Building a foundation model takes tremendous amounts of data. In the coming year, I hope we’ll enable models to learn more from less data.
The AI community has achieved remarkable success by scaling up transformers and datasets. But this approach may be reaching a point of diminishing returns — an increasingly widespread belief among the pretraining community as they try to train next-generation models. In any case, the current approach poses practical problems. Training huge models on huge datasets consumes huge amounts of time and energy, and we’re running out of new sources of data for training large models.
The fact is, current models consume much more data than humans require for learning. We’ve known this for a while, but we’ve ignored it due to the amazing effectiveness of scaling. It takes trillions of tokens to train a model but orders of magnitude less for a human to become a reasonably intelligent being. So there’s a difference in sample efficiency between our best models and humans. Human learning shows that there’s a learning algorithm, objective function, architecture, or a combination thereof that can learn more sample-efficiently than current models.
One of the keys to solving this problem is enabling models to produce higher-level abstractions and filter out noise. I believe this concept, and thus the general problem of data efficiency, is related to several other current problems in AI:
- Data curation: We know that the specific data we use to train our models is extremely important. It’s an open secret that most of the work that goes into training foundation models these days is about the data, not the architecture. Why is this? I think it’s related to the fact that our models don’t learn efficiently. We have to do the work ahead of time to prepare the data for a model, which may hinder the core potential of AI as an automatic process for learning from data.
- Feature engineering: In deep learning, we always move toward more generalized approaches. From the beginning of the deep learning revolution, we’ve progressively removed handcrafted features such as edge detectors in computer vision and n-grams in natural language processing. But that engineering has simply moved to other parts of the pipeline. Tokenization, for instance, involves engineering implicit features. This suggests that there’s still a lot of room to make model architectures that are more data-efficient and more generally able to handle more raw modalities and data streams.

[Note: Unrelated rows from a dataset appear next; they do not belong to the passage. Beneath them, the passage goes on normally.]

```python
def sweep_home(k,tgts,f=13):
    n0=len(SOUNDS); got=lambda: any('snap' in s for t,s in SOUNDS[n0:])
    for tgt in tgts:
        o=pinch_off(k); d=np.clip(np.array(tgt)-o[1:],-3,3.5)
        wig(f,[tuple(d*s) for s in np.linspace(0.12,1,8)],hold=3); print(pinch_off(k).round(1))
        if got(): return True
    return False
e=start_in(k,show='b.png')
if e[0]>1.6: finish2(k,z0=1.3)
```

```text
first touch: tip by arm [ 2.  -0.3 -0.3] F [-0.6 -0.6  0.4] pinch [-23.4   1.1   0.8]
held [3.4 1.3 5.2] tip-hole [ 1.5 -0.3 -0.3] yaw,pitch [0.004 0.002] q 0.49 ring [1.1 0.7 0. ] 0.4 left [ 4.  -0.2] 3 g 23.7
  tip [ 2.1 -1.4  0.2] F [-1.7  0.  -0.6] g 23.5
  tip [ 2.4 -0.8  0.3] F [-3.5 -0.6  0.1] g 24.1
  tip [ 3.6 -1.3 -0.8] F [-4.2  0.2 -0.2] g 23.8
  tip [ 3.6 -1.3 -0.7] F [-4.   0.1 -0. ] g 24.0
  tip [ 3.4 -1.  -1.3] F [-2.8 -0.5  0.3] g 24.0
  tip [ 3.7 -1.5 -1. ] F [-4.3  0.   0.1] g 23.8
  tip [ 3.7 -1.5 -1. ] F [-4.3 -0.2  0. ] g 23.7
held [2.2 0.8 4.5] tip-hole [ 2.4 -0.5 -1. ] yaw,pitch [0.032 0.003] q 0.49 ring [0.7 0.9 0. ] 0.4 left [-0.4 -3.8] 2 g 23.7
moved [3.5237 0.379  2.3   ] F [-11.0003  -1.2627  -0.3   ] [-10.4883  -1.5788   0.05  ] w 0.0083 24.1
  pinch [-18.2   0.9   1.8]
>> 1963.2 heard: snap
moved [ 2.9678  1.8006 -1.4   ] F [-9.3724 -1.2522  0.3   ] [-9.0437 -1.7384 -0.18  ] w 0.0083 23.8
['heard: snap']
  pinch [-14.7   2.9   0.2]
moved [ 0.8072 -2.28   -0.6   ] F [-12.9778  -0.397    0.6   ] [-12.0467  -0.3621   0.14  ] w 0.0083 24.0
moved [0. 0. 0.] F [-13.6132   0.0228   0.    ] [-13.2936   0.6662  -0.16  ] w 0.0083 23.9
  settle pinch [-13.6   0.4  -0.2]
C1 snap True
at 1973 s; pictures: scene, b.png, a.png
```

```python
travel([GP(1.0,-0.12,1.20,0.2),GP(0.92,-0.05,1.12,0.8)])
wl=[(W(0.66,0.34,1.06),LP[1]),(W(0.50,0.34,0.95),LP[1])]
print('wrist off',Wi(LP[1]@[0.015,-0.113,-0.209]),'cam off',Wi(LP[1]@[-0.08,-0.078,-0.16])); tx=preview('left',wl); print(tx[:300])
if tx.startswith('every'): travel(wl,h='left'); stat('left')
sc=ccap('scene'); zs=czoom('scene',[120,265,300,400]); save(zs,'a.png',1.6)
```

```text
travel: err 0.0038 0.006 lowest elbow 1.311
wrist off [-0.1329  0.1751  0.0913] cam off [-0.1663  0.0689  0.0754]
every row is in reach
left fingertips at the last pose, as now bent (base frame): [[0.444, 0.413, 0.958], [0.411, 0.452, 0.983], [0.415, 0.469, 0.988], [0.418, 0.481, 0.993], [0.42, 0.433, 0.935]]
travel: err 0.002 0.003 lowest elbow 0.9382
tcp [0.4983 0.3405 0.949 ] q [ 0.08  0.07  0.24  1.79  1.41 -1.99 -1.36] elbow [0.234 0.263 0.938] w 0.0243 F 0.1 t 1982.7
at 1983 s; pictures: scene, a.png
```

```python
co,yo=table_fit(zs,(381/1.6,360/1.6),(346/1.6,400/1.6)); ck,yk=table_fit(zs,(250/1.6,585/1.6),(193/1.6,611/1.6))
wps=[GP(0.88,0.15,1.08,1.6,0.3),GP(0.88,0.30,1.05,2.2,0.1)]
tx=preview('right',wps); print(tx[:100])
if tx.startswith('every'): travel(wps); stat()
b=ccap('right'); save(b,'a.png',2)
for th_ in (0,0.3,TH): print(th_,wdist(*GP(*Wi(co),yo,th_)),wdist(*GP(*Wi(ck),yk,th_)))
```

- Multimodality: The key to training a model to understand a variety of data types together is figuring out the core abstractions in common and relating them to each other. This should enable models to learn from less data by leveraging all the modalities jointly, which is a core goal of multimodal learning.
- Interpretability and robustness: To determine why a model produced the output it did, it needs to be able to produce higher-level abstractions, and we need to track the way it captures those abstractions. The better a model is at doing this, the more interpretable it should be, the more robust it should be to noise, and likely the less data it should need for learning.
- Reasoning: Extracting higher-level patterns and abstractions should allow models to reason better over them. Similarly, better reasoning should mean less training data.
- Democratization: State-of-the-art models are expensive to build, and that includes the cost of collecting and preparing enormous amounts of data. Few players can afford to do it. This makes developments in the field less applicable to domains that lack sufficient data or wealth. Thus more data-efficient models would be more accessible and useful.
Considering data efficiency in light of these other problems, I believe they’re all related. It’s not clear which is the cause and which are the effects. If we solve interpretability, the mechanisms we engineer may lead to models that can extract better features and lead to more data-efficient models. Or we may find that greater data efficiency leads to more interpretable models.
Either way, data efficiency is fundamentally important, and progress in that area will be an indicator of broader progress in AI. I hope to see major strides in the coming year.
Albert Gu is an Assistant Professor of Machine Learning at Carnegie Mellon University and Chief Scientist of Cartesia AI. He appears on Time’s list of the most influential people in AI in 2024.